Opinion

Huawei got banned in the US again and that’s great for Samsung

Samsung has long been the top smartphone vendor in the world but it was facing intense competition from Huawei. The Chinese telecommunications giant had a stated goal of overtaking Samsung to become the world’s top smartphone vendor. The inability to break into the United States was one of the major reasons why Huawei couldn’t exhibit the same growth in North America as it did elsewhere.

Just as it seemed that Huawei would finally catch a break, it got banned in the US last year. Naturally, its competitors rejoiced, and with Huawei’s troubles mounting, there’s another golden opportunity for Samsung to capitalize on.

The Trump administration put Huawei on an export blacklist in May last year, essentially banning the company from importing any hardware into the United States. It was said that this decision was made due to national security concerns. The US Commerce Department also added Huawei to an Entity List, which banned companies in the United States from doing business with it.

This put Huawei in a tough spot since it couldn’t work with suppliers in the United States. This also meant that Huawei’s access to Google’s software and services was limited, putting it in a tough position since it only sells Android-powered smartphones. Good luck trying to sell phones outside China that don’t have access to Google’s services like Gmail and YouTube.

Some might have expected that Huawei would be freed of this ban during these uncertain times, but evidently, the administration wants to maintain pressure on the company. President Trump has extended the ban on Huawei for one full year until May 2021.

Huawei’s network solutions business has already been feeling the pinch as the United States has not allowed carriers in the country to use its 5G equipment. It has even pressed on allies to shun Huawei’s equipment. As one of the largest suppliers of 5G networking equipment, Samsung has benefited from Huawei’s weak position in the market.

The extension of this ban also plays nicely into Samsung’s hands. Huawei has already had to release two flagships without the Google Play Store and any of Google’s native apps. They understandably didn’t sell as well as the company might have hoped. Having access to Google’s services meant it could remain competitive outside North America, where it couldn’t compete with Samsung in the first place, but that’s no longer possible.

Huawei has been talking about building an alternative to Android and while it may continue to work on such efforts, it’s not going to be something that has the kind of familiarity among customers or the sheer developer support that Android does. So that strategy would work in China but phones that don’t run Android OS would likely not do very well outside Huawei’s home country.

The launch of Huawei’s first foldable smartphone was also impacted by the ban and this allowed Samsung to position itself as a market leader in this niche despite the Galaxy Fold’s initial stumbles.
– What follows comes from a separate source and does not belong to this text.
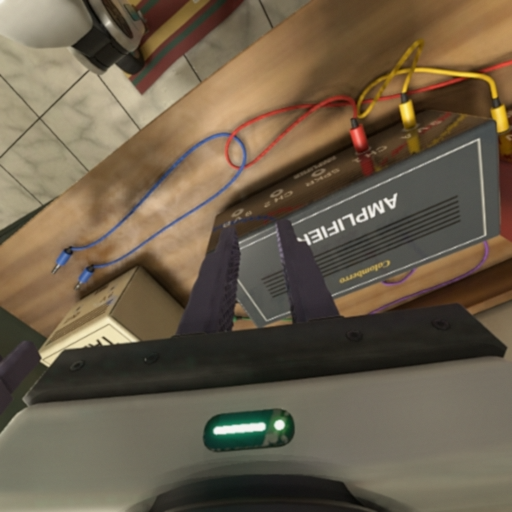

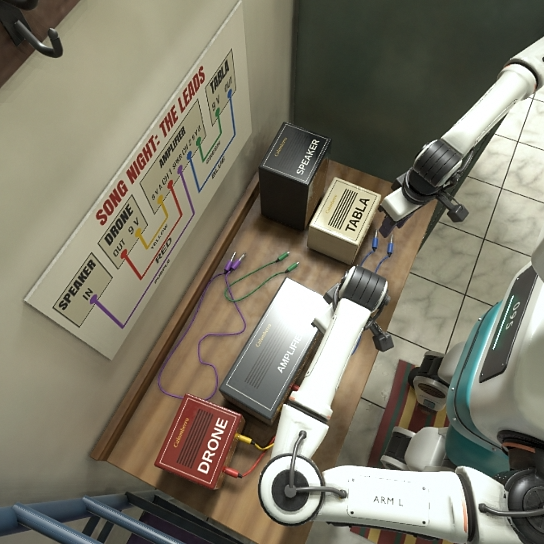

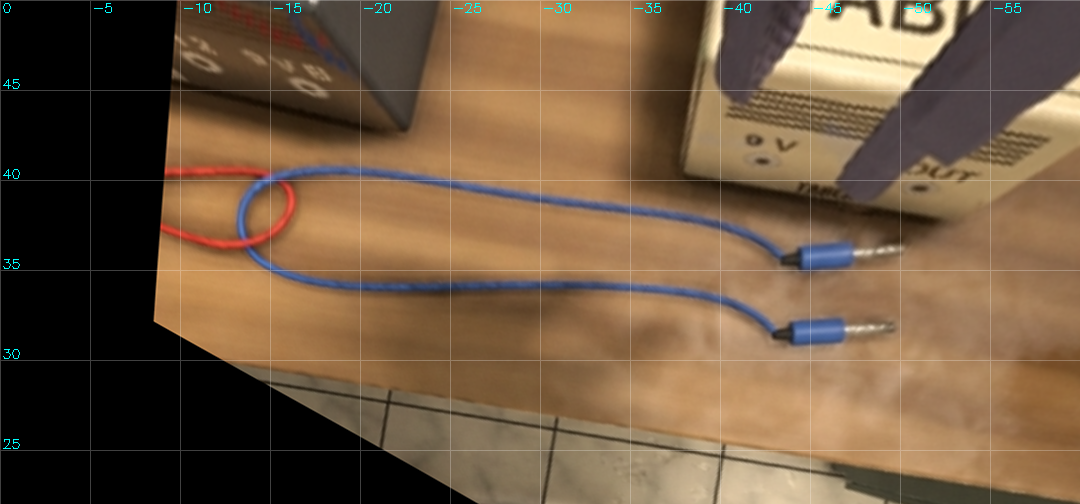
Samsung has already launched two foldable smartphones and is well on its way to launch another by August this year.

Seeing how rapidly Huawei was catching up to Samsung in terms of numbers of units shipped, the ban last year gave Samsung a leg up on one of its biggest rivals. With the ban being extended one full year, Samsung gets some much-needed breathing space in these very uncertain times.

The ongoing COVID19 pandemic is surely going to have a negative impact on smartphone demand, which means there will be fewer customers buying fewer handsets. With the size of the overall pie shrinking, Samsung wouldn’t mind not having to actively compete with one of its biggest rivals.

Samsung’s launch event for the Galaxy S20 took place before COVID19 was declared a pandemic. The subsequent lockdowns across the globe in the weeks that followed prevented its rivals from conducting their flagship product launches. MWC 2020 in Barcelona was also canceled, the event where many of its Chinese competitors would have launched new products.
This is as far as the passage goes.